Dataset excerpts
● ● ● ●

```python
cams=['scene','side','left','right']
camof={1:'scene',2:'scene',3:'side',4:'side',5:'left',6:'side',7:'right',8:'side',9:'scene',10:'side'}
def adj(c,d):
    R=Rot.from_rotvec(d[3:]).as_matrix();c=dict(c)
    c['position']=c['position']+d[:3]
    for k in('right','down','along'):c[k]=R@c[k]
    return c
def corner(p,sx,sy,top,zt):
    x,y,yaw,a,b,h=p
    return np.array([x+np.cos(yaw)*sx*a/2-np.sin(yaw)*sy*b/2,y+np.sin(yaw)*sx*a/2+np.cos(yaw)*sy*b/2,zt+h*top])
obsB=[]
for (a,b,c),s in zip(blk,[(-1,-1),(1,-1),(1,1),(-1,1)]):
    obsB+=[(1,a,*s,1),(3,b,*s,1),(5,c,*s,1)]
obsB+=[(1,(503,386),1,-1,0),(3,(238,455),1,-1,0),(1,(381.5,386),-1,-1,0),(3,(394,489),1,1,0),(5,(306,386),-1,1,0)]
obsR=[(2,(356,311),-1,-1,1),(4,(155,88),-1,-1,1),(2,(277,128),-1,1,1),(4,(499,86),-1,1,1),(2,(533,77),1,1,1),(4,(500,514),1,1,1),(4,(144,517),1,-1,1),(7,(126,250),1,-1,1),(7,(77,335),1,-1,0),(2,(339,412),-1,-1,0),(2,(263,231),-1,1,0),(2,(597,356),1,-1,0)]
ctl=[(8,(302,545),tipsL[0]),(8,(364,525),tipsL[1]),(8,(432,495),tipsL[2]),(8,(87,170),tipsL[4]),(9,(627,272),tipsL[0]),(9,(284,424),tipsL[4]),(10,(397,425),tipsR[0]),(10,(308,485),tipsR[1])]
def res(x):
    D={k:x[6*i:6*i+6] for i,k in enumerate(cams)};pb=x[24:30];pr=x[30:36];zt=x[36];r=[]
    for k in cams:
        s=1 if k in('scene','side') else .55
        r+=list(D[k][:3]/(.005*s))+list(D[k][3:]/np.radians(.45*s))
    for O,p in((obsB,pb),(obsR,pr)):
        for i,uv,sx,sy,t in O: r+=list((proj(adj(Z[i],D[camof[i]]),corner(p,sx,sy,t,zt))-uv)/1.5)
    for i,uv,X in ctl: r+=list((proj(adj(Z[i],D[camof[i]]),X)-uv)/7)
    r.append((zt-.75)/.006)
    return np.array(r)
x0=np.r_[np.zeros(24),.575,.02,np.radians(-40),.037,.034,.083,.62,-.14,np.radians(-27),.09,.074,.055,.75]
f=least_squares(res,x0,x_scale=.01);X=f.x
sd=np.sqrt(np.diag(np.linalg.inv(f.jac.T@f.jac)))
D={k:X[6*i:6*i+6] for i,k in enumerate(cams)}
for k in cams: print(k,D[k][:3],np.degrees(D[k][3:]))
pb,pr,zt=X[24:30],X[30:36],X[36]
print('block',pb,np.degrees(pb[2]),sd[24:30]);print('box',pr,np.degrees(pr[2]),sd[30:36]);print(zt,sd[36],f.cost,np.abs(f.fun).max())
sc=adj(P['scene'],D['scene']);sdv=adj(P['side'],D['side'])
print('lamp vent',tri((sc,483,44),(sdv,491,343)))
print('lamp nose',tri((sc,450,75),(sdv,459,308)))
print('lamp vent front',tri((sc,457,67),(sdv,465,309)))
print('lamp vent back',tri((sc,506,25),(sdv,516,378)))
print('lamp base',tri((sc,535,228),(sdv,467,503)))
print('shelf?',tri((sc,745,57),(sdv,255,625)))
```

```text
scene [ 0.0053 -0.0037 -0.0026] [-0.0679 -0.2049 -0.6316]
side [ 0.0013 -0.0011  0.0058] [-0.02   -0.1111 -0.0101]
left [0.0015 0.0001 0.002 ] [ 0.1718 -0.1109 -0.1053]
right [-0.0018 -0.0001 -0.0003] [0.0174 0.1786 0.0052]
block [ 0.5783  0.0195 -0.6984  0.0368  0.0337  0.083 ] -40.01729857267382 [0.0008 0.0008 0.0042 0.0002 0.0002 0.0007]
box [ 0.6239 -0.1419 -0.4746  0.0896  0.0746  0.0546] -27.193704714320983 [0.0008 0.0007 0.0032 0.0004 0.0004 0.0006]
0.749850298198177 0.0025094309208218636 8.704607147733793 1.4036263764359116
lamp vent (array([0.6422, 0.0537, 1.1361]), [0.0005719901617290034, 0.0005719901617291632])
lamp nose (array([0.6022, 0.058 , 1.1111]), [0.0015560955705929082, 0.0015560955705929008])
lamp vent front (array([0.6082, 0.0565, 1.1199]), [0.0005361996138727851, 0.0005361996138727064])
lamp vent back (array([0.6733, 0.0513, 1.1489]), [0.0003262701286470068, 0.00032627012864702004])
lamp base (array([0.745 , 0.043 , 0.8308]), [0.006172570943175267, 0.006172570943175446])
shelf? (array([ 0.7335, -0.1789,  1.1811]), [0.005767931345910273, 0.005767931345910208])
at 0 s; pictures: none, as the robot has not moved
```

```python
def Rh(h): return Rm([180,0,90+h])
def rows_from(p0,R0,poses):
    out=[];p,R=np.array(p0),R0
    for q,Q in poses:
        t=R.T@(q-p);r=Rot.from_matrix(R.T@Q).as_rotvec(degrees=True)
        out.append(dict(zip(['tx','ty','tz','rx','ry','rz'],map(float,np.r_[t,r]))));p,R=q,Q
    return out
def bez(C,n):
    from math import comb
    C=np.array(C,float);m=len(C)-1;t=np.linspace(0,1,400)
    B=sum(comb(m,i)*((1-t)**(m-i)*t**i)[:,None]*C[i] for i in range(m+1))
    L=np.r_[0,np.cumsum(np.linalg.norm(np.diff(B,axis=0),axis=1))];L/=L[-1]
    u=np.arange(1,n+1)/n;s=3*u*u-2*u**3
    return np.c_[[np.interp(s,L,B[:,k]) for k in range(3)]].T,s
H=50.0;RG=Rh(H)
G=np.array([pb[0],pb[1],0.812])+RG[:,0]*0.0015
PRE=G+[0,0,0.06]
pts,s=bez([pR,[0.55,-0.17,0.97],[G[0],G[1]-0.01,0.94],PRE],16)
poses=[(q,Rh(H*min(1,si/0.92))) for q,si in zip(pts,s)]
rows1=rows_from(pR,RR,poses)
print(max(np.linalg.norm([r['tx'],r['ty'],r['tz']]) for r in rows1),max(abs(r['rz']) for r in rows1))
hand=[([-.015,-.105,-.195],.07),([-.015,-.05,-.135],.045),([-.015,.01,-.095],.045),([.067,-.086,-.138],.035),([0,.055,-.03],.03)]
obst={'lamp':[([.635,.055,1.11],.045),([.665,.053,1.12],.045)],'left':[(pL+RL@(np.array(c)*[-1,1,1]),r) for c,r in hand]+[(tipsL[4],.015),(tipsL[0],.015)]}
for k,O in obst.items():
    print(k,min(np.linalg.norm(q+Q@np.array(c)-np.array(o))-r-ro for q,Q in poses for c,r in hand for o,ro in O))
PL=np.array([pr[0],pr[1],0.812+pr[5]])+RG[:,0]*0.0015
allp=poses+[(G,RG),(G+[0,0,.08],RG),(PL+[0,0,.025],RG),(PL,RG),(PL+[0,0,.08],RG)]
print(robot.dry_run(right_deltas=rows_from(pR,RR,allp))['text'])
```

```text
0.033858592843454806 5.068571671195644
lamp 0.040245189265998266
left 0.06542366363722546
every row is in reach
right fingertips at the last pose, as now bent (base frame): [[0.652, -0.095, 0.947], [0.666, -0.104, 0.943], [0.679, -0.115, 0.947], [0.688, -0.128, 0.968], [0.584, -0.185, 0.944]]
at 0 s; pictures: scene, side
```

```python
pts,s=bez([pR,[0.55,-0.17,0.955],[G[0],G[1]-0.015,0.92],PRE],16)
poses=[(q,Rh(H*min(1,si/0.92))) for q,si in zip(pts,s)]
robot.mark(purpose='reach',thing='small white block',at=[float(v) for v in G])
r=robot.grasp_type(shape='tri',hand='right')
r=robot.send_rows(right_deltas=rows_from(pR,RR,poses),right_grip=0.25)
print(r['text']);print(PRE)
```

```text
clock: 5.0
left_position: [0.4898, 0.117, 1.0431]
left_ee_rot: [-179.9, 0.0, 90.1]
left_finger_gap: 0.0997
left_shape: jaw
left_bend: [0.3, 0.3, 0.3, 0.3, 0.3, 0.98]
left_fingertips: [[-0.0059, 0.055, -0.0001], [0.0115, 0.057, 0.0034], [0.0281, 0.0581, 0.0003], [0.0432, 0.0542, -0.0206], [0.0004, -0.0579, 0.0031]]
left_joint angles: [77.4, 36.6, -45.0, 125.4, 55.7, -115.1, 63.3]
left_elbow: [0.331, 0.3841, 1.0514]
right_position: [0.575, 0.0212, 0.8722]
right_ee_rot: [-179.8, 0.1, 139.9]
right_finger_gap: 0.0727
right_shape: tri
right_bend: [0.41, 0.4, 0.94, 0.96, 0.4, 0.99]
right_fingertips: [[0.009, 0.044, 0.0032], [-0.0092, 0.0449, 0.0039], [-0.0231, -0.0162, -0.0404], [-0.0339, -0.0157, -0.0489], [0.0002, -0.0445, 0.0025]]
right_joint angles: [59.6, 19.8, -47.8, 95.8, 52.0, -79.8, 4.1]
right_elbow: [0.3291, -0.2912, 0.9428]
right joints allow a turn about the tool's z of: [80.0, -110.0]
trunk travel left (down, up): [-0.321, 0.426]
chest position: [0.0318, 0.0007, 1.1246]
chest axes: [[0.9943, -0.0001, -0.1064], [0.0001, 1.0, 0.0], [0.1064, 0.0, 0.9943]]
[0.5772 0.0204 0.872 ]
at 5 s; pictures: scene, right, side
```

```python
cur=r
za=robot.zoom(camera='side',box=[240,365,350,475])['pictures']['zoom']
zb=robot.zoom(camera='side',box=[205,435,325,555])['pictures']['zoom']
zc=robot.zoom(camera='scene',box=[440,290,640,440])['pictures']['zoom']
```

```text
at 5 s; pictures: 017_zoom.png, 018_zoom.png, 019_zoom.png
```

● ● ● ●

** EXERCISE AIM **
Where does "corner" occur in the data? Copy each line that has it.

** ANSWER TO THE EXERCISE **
def corner(p,sx,sy,top,zt):
        for i,uv,sx,sy,t in O: r+=list((proj(adj(Z[i],D[camof[i]]),corner(p,sx,sy,t,zt))-uv)/1.5)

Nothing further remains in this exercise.